Now, I have put these things before you, for another reason. Let us compare these things which we may do with our population position. Canada in the last fifty years has brought in about 4,500,000 immigrants. We have emigrated from Canada all of those except about 300,000. In other words our growth has been pretty much our natural increase and nothing else. In the year 1946, 30,000 Canadians left Canada. One in every ten was a graduate of a university or of a technical school. They have gone, or practically all have gone to the United States and we are replacing then with what? Persons from displaced persons camps in Europe. Why are they going? Because opportunity is not here.

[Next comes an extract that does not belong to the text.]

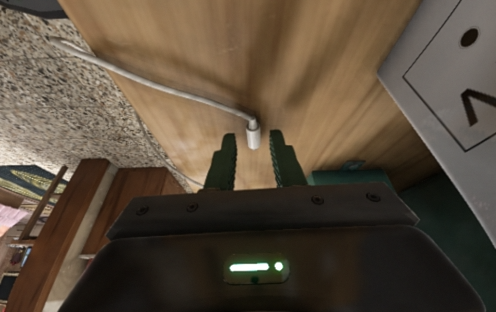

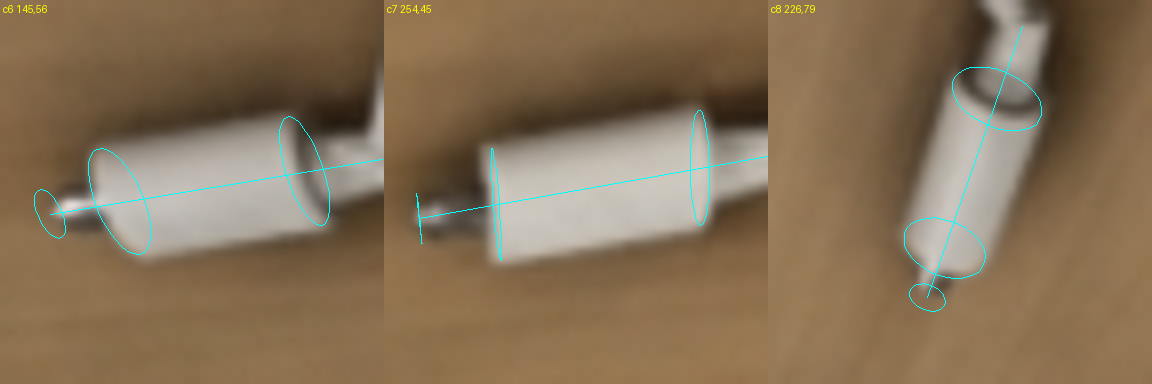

And it seems to me some group like you, some business people should get this thoroughly into our heads, that the business of government is not to provide security from the cradle to the grave but to provide opportunity for its people so they may create their own security.
Recently I have had occasion to make a study of pension plans in three or four business institutions as contributory pension plans. The experience is this, that everybody over forty wants to join the pension plan. Those from 25 to 40 don't. They don't want to pay. They think they can look after themselves. It is a credit to the young people of Canada that they do think so. But they can't do it unless there are developments here that will permit them to make a stake. So here we are, occupying fifteen per cent of our territory, a little strip along the 49th parallel. We know that in Canada we have the greatest formation of mineralized rock in the world, the PreCambrian Shield. You have it in Ontario and Quebec and it runs clear across Northern Alberta and up to the Yellowknife, Indian Lake and those regions. And uranium--we must not mention that. Walter Winchell did that and then he didn't go north. Certainly we have minerals in the mineralized area. The clay is gone when the idea prevailed that when you were at the North Pole you froze all the time. Steffanson exploded that idea years ago. It is not nearly so cold at the Arctic Circle as in some places in Montana which had all the records until last winter. I did see the photographs of 81 at White Horse and around there. So it seems to me if we are going to be realistic we realize we have had the dollar deficits every year. There has never been a year even in the war years when we were selling so much munitions in the United States that we haven't had a dollar deficit. It is surprising some of the things we were buying. I commend your getting for your evening reading a brochure published by the Department of Trade and Commerce. It lists what they call miscellaneous articles. It is an amazing thing to me in a country like this that we were importing from the United States telephone poles and railway ties. Here is a country absolutely covered by railway ties and telephone poles from one end to the other. Yet we were importing them. We were importing live turtles. There were I think three or four hundred items. We imported $600,000 worth of ice from the United States. Here we are living next door to the North Pole. Those things will happen.
The message I want to leave with you is this, that we must be doing, we must be producing, and this above all. People have short memories. My experience teaches me that the public memory on public questions is only about six months. But in 1940, Gentlemen, a little Island stood alone. Today, let's not forget her.